You need to communicate your organisation’s values and ensure managers and team leaders are fully versed in these values. What you say in these should be reflected in your attitude and your day to day activity. Research by the CIPD shows that less than a fifth of managers are aware of their organisation’s values and only a third of employers give adequate training to new managers. Not addressing this issue can lead to a lack of trust between employees and management.
Your employees need to feel there is a common purpose which can be achieved through open and transparent communication. Listen to their thoughts and ideas, respect your staff and treat them as individuals. Let your actions and attitudes show that you understand that your people can, and do, contribute to the development of your business.
You need to ensure not only effective internal communications for your organisation as a whole, but also for clarification of expectations of individual employees. It’s important to have a structure in place to allow for two-way feedback, either through regular appraisals or through specific channels. An employee feedback survey will help you understand the issues that are most important to your staff and can give you a good idea of how employees feel they are being treated and how relationships between managers and staff are conducted. The idea is to ask employees questions about how they feel about their job, their line manager, internal communication and if there are any issues that the employee feels needs resolving.

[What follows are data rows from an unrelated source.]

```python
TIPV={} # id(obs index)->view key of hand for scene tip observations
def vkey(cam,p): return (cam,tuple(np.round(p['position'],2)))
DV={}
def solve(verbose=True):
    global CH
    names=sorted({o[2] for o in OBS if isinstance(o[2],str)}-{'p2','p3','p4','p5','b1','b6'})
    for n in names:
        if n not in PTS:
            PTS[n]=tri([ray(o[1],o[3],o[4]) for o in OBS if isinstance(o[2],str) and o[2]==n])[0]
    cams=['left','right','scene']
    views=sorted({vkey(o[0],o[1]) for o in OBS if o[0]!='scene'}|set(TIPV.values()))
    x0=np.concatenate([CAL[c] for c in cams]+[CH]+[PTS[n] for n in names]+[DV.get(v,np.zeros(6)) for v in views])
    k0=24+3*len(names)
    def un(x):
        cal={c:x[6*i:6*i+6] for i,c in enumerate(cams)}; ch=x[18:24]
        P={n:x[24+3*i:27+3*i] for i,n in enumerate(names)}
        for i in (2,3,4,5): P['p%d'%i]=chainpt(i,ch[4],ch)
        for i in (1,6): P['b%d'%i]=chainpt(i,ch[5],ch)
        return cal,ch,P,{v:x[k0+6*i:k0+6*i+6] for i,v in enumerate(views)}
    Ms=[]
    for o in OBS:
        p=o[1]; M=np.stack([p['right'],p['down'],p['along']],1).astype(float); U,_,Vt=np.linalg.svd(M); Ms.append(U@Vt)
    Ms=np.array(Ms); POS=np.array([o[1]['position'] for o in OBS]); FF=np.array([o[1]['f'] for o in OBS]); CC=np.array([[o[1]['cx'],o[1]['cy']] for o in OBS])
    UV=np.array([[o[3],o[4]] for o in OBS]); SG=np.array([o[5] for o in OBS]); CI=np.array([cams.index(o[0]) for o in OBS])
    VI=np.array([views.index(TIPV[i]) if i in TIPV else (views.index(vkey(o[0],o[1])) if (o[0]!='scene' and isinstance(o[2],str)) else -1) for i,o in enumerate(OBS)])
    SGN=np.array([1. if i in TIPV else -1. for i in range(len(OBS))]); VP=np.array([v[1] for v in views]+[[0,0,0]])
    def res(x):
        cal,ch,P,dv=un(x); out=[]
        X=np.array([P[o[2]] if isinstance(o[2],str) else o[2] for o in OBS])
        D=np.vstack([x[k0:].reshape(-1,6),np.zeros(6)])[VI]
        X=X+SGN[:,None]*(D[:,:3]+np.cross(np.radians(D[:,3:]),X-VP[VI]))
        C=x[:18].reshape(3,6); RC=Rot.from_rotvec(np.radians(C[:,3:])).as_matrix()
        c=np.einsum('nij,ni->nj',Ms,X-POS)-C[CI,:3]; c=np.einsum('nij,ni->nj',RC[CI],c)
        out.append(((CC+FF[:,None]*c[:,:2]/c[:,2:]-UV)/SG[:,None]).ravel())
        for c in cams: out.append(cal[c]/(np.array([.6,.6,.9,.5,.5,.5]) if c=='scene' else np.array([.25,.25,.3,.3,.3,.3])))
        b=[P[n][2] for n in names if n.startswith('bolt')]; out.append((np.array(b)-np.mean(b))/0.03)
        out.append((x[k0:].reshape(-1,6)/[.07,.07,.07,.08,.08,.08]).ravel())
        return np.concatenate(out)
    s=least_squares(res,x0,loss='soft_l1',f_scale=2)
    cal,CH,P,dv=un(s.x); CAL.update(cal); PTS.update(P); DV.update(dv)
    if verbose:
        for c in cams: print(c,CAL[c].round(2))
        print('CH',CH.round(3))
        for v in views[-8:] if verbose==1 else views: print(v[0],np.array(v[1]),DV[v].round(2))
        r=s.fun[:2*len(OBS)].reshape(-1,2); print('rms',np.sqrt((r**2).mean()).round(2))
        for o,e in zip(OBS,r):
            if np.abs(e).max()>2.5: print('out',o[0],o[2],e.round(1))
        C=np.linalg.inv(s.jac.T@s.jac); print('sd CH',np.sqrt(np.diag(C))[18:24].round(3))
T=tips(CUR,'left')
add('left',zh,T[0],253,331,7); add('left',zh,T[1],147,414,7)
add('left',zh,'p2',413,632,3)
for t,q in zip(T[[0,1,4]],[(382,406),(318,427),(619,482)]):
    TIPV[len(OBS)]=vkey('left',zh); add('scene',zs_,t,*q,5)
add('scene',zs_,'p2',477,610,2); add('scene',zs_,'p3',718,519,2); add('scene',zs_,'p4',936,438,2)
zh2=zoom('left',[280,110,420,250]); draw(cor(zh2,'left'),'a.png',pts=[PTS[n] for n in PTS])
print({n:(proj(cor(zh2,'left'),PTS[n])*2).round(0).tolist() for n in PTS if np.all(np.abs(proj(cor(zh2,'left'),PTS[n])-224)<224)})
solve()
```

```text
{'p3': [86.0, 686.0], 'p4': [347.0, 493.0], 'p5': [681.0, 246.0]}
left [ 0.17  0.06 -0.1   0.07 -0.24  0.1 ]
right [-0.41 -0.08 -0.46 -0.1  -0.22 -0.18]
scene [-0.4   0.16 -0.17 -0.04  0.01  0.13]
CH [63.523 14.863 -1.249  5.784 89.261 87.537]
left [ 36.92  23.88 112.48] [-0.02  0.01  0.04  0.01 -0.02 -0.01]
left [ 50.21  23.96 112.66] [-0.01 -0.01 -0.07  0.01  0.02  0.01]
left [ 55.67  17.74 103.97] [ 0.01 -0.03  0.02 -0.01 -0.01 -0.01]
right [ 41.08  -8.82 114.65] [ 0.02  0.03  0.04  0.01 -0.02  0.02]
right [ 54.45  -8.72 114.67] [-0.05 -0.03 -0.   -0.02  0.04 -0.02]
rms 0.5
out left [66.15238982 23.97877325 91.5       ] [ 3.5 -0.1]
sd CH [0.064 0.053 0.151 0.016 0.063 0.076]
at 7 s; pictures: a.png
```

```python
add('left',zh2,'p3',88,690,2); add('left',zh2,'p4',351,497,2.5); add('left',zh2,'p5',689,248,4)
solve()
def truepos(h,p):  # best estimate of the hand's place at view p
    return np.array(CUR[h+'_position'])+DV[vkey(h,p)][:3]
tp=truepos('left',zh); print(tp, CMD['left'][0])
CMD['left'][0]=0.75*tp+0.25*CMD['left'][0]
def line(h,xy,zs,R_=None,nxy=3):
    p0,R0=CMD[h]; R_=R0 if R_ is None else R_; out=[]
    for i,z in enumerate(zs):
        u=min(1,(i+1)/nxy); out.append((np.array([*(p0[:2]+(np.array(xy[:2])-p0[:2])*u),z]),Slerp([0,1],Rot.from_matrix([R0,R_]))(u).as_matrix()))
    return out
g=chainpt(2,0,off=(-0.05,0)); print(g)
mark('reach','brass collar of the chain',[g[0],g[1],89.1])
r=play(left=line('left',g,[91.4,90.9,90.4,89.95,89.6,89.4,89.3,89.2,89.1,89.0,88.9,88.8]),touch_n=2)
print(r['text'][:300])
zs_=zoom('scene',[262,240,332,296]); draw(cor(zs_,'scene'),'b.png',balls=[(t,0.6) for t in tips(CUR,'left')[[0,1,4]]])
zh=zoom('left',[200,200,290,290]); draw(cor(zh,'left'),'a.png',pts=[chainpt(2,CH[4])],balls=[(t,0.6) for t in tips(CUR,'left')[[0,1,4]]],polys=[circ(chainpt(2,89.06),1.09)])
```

There are a few things you can do to help forge a committed workforce that are prepared to go the extra mile for your business. Acknowledge their hard work and successes, either with financial or non-financial rewards. For example, career progression and hold regular team meetings to ensure that everyone is aware of what is happening at all levels of the business. Activities outside of the office can also help give staff an extra sense of purpose, such as team building events or charity or community work.
Not striving for at least some engagement from your employees can have serious consequences; if your staff can’t engage in your business, there’s a good chance they’ll go and find one in which they can. With demographic pressures escalating the war for talent and freedom of choice eroding traditional employee loyalty, it’s as important as ever to “sell” your business to your existing employees as well as those you are looking to bring in. It’s an ongoing process that needs continuous tweaking and improving to have the desired effect.
It may be an obvious statement, but at the end of the day, by definition if your employees aren’t engaged they must be disengaged – and ask yourself, what impact will that have on your business?